The Career Doctor responds:
You’ve taken the first small step of a potentially long process. You realize that
retail is not for you and it’s time to make a change. Excellent. And ideally
we should all be working in an area where we have a passion — something we
really enjoy doing every day. Unfortunately as you have found many people are
not working in those ideal jobs/careers.
To help avoid another mistake let me first have you analyze why you are
looking at an environmental career. I actually want you to start back six
years ago and examine why you chose your major and minors. You know
you don’t ever want to do retail again but now examine your interests and
passions. What interests you about an environmental career? What kind of
research have you done? What kind of further education or skills do you
need to acquire for the type of job you are seeking? Can you combine your
interest in the environment with your educational background and skills?
Besides conducting research online or in your local library I would suggest
you conduct some informational interviews with local (or national) environmental
professionals. Contact your college’s career and alumni offices to find alums
who have environmental jobs. Informational interviews are great ways to build
a network of contacts in a new career field to learn more about a specific
career and to gain valuable information about the training education and
skills required. And don’t forget about volunteering as a way of breaking into a
new career field.
Depending upon the types of jobs you are seeking you may need to go
back to school. Changing careers is never easy but with the proper planning
and research you can do it.
Please read my article The
10-Step Plan to Career Change
which should help get you focused on what you need to do.

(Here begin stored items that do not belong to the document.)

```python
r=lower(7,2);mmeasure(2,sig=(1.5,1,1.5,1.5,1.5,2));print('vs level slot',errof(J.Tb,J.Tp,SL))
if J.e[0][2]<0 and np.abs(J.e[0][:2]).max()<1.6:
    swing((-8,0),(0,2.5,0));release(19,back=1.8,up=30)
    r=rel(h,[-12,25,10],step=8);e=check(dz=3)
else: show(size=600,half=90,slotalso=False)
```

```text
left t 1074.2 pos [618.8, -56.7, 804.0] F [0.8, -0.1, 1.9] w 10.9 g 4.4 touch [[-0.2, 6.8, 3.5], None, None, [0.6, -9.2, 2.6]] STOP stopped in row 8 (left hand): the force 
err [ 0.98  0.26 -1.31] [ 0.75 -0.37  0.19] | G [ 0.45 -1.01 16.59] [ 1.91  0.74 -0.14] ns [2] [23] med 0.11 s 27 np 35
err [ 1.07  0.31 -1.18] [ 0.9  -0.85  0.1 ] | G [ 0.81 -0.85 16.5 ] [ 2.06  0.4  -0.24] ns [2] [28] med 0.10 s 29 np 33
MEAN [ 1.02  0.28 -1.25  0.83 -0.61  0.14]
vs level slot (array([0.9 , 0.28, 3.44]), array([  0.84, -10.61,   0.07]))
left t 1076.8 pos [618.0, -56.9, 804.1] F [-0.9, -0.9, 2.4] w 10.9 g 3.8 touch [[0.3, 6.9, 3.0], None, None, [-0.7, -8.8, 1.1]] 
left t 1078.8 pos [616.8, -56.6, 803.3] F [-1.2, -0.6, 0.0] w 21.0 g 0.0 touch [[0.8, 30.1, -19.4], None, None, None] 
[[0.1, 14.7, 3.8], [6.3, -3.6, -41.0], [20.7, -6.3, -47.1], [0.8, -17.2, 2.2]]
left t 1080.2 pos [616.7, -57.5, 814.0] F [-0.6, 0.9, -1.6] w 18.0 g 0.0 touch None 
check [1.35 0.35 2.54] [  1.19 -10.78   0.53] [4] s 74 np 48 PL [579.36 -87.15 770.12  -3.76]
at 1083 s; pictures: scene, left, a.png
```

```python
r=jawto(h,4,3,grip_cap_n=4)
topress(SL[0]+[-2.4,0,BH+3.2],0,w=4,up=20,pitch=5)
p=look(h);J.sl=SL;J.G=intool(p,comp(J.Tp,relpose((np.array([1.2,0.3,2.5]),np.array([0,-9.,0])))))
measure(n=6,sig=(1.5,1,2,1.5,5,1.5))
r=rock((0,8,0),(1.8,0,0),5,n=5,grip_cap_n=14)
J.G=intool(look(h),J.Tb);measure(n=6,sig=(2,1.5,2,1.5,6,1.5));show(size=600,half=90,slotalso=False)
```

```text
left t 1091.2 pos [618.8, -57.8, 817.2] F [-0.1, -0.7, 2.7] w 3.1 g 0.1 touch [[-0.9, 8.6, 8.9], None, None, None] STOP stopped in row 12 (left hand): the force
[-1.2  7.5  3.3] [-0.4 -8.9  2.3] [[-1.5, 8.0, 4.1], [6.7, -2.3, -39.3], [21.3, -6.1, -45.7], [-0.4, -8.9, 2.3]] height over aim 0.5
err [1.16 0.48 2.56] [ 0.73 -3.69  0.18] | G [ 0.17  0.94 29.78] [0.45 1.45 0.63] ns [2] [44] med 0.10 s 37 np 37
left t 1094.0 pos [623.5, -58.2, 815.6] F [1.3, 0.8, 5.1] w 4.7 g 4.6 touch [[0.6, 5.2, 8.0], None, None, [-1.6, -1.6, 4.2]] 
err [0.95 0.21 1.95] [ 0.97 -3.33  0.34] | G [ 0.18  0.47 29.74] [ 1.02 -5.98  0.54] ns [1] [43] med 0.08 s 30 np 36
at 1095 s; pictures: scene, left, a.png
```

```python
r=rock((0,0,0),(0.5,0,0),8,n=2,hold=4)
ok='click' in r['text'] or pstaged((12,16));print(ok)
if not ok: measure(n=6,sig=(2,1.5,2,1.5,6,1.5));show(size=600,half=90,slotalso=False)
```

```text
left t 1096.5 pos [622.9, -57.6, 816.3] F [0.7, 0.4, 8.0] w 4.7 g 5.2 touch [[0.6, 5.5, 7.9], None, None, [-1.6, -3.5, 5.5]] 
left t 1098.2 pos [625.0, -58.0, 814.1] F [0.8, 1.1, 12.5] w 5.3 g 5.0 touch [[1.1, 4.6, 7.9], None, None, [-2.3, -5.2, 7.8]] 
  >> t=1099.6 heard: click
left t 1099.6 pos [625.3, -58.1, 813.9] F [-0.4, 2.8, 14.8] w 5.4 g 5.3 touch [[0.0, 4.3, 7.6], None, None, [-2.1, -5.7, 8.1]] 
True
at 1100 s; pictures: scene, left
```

There are also quite a few good environmental career and job sites on the Web such
as the Environmental Careers Organization and Cyber-Sierra’s Natural Resources Job
Search. You can find descriptions and links to these and others in our
Jobs in Agriculture
Zoology and the Environment
section of Quintessential Careers.

;

Mike writes:
I am a 26-year-old male college graduate who majored in sociology with a
minor in business and communications. As I have found out jobs in this
major are scarce without further education and frankly I do not have the time
or resources to go back to school. I am currently working in a retail sporting-goods job that I dislike. My heart is telling me to pursue something that truly
makes me happy instead of working for corporate money-hungry executives.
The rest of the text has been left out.